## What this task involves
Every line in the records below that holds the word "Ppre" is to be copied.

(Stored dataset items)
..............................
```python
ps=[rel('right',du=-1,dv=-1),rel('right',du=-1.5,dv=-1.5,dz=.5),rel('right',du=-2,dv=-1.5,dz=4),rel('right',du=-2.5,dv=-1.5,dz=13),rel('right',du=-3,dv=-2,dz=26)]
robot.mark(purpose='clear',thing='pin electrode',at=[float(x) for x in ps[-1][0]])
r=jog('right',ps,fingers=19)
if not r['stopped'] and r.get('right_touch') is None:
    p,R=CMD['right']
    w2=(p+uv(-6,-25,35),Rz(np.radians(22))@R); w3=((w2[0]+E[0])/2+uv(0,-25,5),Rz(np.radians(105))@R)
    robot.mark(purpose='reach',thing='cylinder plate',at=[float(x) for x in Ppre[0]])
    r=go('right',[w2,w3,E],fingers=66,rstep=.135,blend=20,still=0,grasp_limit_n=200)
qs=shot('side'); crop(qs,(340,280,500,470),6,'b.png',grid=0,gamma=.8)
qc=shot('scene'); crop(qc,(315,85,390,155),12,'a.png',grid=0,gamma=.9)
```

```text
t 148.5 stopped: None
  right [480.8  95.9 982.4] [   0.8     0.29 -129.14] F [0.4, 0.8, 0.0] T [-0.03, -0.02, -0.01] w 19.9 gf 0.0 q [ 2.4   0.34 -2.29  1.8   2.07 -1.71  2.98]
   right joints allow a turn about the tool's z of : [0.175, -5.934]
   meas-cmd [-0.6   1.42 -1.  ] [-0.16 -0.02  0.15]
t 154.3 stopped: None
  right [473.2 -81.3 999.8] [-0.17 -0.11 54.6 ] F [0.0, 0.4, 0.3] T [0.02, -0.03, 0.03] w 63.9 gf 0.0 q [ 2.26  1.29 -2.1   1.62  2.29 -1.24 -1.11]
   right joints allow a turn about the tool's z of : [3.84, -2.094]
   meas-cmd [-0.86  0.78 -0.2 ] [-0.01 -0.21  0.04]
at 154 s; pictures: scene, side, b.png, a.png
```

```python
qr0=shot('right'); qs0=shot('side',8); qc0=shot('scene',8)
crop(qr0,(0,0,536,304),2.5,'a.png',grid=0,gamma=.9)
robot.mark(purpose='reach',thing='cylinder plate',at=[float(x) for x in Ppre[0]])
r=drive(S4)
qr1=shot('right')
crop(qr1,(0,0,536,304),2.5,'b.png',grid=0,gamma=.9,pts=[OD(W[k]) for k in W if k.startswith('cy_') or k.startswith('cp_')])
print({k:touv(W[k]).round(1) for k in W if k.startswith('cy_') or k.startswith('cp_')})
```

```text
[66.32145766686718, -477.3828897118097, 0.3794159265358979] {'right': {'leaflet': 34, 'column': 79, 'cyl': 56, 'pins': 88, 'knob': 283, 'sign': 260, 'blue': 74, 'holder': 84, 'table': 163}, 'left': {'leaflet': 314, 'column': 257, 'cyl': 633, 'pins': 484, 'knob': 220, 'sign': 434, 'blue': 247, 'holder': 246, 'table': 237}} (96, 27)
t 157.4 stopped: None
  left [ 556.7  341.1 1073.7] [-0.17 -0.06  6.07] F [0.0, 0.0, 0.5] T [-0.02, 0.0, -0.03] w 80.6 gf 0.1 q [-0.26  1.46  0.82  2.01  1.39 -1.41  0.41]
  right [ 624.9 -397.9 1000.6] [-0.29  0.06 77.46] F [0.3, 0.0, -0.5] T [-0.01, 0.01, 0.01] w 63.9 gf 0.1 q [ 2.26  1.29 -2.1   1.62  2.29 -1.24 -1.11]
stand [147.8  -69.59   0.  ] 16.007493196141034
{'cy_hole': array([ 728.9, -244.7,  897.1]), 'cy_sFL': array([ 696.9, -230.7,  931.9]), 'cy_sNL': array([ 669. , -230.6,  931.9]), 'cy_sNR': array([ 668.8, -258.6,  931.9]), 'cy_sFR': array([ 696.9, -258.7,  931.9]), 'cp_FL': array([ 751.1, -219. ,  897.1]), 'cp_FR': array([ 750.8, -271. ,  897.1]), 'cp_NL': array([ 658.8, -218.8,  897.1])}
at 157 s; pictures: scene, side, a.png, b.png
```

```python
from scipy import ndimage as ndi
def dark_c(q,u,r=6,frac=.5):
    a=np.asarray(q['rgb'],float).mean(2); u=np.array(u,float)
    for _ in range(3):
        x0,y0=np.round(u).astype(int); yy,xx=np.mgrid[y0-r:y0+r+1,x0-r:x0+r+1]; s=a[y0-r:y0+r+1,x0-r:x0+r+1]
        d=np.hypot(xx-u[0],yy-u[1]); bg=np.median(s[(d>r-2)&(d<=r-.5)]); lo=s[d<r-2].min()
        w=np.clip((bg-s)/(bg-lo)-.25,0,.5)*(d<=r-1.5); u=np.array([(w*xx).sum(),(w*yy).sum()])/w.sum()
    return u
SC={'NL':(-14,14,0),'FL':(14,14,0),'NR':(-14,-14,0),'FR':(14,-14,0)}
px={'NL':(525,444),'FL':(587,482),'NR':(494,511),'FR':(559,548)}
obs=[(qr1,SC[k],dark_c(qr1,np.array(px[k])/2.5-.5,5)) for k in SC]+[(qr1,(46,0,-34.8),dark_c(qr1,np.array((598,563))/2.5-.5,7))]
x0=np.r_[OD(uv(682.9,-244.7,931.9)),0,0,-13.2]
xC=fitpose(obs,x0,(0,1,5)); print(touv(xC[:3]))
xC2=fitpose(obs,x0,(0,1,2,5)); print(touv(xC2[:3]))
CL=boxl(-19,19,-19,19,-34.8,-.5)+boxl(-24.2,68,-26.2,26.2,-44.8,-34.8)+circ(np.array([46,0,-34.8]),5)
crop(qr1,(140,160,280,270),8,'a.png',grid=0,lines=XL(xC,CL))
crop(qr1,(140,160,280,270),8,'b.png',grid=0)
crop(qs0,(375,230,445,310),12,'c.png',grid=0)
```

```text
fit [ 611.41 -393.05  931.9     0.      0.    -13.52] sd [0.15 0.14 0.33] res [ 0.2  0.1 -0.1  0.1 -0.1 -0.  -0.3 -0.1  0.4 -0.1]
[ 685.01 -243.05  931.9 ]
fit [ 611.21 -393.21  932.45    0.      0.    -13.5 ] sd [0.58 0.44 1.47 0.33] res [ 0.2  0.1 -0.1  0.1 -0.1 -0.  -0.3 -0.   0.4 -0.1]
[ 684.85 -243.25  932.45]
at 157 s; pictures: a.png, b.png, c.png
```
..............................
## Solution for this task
    robot.mark(purpose='reach',thing='cylinder plate',at=[float(x) for x in Ppre[0]])
robot.mark(purpose='reach',thing='cylinder plate',at=[float(x) for x in Ppre[0]])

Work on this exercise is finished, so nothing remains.